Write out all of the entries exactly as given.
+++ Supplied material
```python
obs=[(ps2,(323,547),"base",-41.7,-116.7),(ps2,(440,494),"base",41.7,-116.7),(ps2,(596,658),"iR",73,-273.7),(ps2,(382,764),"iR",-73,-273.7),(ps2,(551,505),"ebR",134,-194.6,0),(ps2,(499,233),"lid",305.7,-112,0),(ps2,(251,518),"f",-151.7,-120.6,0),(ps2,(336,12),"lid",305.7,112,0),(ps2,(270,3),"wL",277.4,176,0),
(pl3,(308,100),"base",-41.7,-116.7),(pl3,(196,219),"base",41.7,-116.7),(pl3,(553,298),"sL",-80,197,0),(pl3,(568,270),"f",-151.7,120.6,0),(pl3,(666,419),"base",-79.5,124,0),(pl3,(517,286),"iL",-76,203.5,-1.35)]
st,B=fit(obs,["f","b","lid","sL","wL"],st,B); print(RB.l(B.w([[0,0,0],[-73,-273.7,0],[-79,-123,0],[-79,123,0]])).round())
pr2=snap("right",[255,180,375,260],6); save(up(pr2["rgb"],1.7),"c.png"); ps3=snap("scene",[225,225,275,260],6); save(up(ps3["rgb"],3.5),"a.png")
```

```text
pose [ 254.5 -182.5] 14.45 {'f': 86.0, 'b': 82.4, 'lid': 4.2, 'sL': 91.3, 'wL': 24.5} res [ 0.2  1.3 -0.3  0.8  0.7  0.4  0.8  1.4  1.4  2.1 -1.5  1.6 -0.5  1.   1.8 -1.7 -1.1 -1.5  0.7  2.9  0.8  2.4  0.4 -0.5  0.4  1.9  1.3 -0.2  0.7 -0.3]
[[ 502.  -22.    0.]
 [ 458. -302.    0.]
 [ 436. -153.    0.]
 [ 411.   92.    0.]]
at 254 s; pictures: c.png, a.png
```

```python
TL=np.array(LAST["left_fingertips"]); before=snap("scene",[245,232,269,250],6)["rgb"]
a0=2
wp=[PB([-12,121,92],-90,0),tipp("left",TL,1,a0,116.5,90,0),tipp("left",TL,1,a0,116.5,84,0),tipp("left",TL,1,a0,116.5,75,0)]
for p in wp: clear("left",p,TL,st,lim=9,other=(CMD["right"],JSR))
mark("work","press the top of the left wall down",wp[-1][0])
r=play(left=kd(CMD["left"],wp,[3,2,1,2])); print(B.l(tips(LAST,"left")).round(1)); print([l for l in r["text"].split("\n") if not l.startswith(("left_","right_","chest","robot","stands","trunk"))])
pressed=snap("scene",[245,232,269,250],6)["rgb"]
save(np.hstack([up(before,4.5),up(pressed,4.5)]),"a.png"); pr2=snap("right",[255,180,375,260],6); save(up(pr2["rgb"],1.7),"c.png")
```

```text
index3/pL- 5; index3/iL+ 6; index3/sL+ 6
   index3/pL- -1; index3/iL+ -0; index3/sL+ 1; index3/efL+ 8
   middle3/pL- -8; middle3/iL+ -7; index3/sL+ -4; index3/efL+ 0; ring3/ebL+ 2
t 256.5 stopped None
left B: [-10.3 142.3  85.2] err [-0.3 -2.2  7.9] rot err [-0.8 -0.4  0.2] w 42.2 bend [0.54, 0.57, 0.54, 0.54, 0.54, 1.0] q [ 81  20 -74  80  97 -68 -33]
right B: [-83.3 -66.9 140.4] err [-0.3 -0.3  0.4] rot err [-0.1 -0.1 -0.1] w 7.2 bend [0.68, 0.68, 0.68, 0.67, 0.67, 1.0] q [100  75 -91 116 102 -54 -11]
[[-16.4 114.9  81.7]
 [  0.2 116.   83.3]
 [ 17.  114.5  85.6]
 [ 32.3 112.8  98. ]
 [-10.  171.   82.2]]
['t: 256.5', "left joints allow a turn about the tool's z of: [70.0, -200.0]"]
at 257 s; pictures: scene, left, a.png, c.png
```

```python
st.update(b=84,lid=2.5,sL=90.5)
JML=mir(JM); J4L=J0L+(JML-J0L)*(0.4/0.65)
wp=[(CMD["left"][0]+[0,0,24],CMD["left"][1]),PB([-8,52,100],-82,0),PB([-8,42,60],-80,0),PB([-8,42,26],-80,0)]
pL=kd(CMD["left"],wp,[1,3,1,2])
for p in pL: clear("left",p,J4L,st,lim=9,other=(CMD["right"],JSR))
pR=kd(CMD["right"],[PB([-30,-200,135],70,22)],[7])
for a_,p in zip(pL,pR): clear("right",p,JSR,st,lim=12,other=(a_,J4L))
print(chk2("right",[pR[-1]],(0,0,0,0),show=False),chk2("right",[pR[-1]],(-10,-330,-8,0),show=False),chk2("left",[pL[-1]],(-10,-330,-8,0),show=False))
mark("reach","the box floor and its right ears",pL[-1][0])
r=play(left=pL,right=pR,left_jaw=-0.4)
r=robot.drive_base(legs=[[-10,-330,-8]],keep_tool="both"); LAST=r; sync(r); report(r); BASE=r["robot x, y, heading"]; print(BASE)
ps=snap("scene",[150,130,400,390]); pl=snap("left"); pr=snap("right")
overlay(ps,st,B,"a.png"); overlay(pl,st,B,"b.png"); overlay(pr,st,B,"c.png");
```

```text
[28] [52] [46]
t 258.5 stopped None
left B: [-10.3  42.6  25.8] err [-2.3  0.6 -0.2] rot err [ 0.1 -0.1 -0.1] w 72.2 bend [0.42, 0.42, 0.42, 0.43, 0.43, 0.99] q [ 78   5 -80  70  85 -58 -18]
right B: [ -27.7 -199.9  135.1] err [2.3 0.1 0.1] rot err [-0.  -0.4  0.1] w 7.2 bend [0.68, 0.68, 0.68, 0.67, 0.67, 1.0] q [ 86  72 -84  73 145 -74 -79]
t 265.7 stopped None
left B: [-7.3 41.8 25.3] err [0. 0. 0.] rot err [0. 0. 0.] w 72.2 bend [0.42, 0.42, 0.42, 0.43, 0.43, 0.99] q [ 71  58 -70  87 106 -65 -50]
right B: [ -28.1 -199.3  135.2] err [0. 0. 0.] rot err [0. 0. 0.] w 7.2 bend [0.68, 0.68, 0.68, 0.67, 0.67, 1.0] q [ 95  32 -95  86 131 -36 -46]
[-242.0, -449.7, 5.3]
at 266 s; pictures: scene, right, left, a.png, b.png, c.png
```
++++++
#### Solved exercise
```python
obs=[(ps2,(323,547),"base",-41.7,-116.7),(ps2,(440,494),"base",41.7,-116.7),(ps2,(596,658),"iR",73,-273.7),(ps2,(382,764),"iR",-73,-273.7),(ps2,(551,505),"ebR",134,-194.6,0),(ps2,(499,233),"lid",305.7,-112,0),(ps2,(251,518),"f",-151.7,-120.6,0),(ps2,(336,12),"lid",305.7,112,0),(ps2,(270,3),"wL",277.4,176,0),
(pl3,(308,100),"base",-41.7,-116.7),(pl3,(196,219),"base",41.7,-116.7),(pl3,(553,298),"sL",-80,197,0),(pl3,(568,270),"f",-151.7,120.6,0),(pl3,(666,419),"base",-79.5,124,0),(pl3,(517,286),"iL",-76,203.5,-1.35)]
st,B=fit(obs,["f","b","lid","sL","wL"],st,B); print(RB.l(B.w([[0,0,0],[-73,-273.7,0],[-79,-123,0],[-79,123,0]])).round())
pr2=snap("right",[255,180,375,260],6); save(up(pr2["rgb"],1.7),"c.png"); ps3=snap("scene",[225,225,275,260],6); save(up(ps3["rgb"],3.5),"a.png")
```

```text
pose [ 254.5 -182.5] 14.45 {'f': 86.0, 'b': 82.4, 'lid': 4.2, 'sL': 91.3, 'wL': 24.5} res [ 0.2  1.3 -0.3  0.8  0.7  0.4  0.8  1.4  1.4  2.1 -1.5  1.6 -0.5  1.   1.8 -1.7 -1.1 -1.5  0.7  2.9  0.8  2.4  0.4 -0.5  0.4  1.9  1.3 -0.2  0.7 -0.3]
[[ 502.  -22.    0.]
 [ 458. -302.    0.]
 [ 436. -153.    0.]
 [ 411.   92.    0.]]
at 254 s; pictures: c.png, a.png
```

```python
TL=np.array(LAST["left_fingertips"]); before=snap("scene",[245,232,269,250],6)["rgb"]
a0=2
wp=[PB([-12,121,92],-90,0),tipp("left",TL,1,a0,116.5,90,0),tipp("left",TL,1,a0,116.5,84,0),tipp("left",TL,1,a0,116.5,75,0)]
for p in wp: clear("left",p,TL,st,lim=9,other=(CMD["right"],JSR))
mark("work","press the top of the left wall down",wp[-1][0])
r=play(left=kd(CMD["left"],wp,[3,2,1,2])); print(B.l(tips(LAST,"left")).round(1)); print([l for l in r["text"].split("\n") if not l.startswith(("left_","right_","chest","robot","stands","trunk"))])
pressed=snap("scene",[245,232,269,250],6)["rgb"]
save(np.hstack([up(before,4.5),up(pressed,4.5)]),"a.png"); pr2=snap("right",[255,180,375,260],6); save(up(pr2["rgb"],1.7),"c.png")
```

```text
index3/pL- 5; index3/iL+ 6; index3/sL+ 6
   index3/pL- -1; index3/iL+ -0; index3/sL+ 1; index3/efL+ 8
   middle3/pL- -8; middle3/iL+ -7; index3/sL+ -4; index3/efL+ 0; ring3/ebL+ 2
t 256.5 stopped None
left B: [-10.3 142.3  85.2] err [-0.3 -2.2  7.9] rot err [-0.8 -0.4  0.2] w 42.2 bend [0.54, 0.57, 0.54, 0.54, 0.54, 1.0] q [ 81  20 -74  80  97 -68 -33]
right B: [-83.3 -66.9 140.4] err [-0.3 -0.3  0.4] rot err [-0.1 -0.1 -0.1] w 7.2 bend [0.68, 0.68, 0.68, 0.67, 0.67, 1.0] q [100  75 -91 116 102 -54 -11]
[[-16.4 114.9  81.7]
 [  0.2 116.   83.3]
 [ 17.  114.5  85.6]
 [ 32.3 112.8  98. ]
 [-10.  171.   82.2]]
['t: 256.5', "left joints allow a turn about the tool's z of: [70.0, -200.0]"]
at 257 s; pictures: scene, left, a.png, c.png
```

```python
st.update(b=84,lid=2.5,sL=90.5)
JML=mir(JM); J4L=J0L+(JML-J0L)*(0.4/0.65)
wp=[(CMD["left"][0]+[0,0,24],CMD["left"][1]),PB([-8,52,100],-82,0),PB([-8,42,60],-80,0),PB([-8,42,26],-80,0)]
pL=kd(CMD["left"],wp,[1,3,1,2])
for p in pL: clear("left",p,J4L,st,lim=9,other=(CMD["right"],JSR))
pR=kd(CMD["right"],[PB([-30,-200,135],70,22)],[7])
for a_,p in zip(pL,pR): clear("right",p,JSR,st,lim=12,other=(a_,J4L))
print(chk2("right",[pR[-1]],(0,0,0,0),show=False),chk2("right",[pR[-1]],(-10,-330,-8,0),show=False),chk2("left",[pL[-1]],(-10,-330,-8,0),show=False))
mark("reach","the box floor and its right ears",pL[-1][0])
r=play(left=pL,right=pR,left_jaw=-0.4)
r=robot.drive_base(legs=[[-10,-330,-8]],keep_tool="both"); LAST=r; sync(r); report(r); BASE=r["robot x, y, heading"]; print(BASE)
ps=snap("scene",[150,130,400,390]); pl=snap("left"); pr=snap("right")
overlay(ps,st,B,"a.png"); overlay(pl,st,B,"b.png"); overlay(pr,st,B,"c.png");
```

```text
[28] [52] [46]
t 258.5 stopped None
left B: [-10.3  42.6  25.8] err [-2.3  0.6 -0.2] rot err [ 0.1 -0.1 -0.1] w 72.2 bend [0.42, 0.42, 0.42, 0.43, 0.43, 0.99] q [ 78   5 -80  70  85 -58 -18]
right B: [ -27.7 -199.9  135.1] err [2.3 0.1 0.1] rot err [-0.  -0.4  0.1] w 7.2 bend [0.68, 0.68, 0.68, 0.67, 0.67, 1.0] q [ 86  72 -84  73 145 -74 -79]
t 265.7 stopped None
left B: [-7.3 41.8 25.3] err [0. 0. 0.] rot err [0. 0. 0.] w 72.2 bend [0.42, 0.42, 0.42, 0.43, 0.43, 0.99] q [ 71  58 -70  87 106 -65 -50]
right B: [ -28.1 -199.3  135.2] err [0. 0. 0.] rot err [0. 0. 0.] w 7.2 bend [0.68, 0.68, 0.68, 0.67, 0.67, 1.0] q [ 95  32 -95  86 131 -36 -46]
[-242.0, -449.7, 5.3]
at 266 s; pictures: scene, right, left, a.png, b.png, c.png
```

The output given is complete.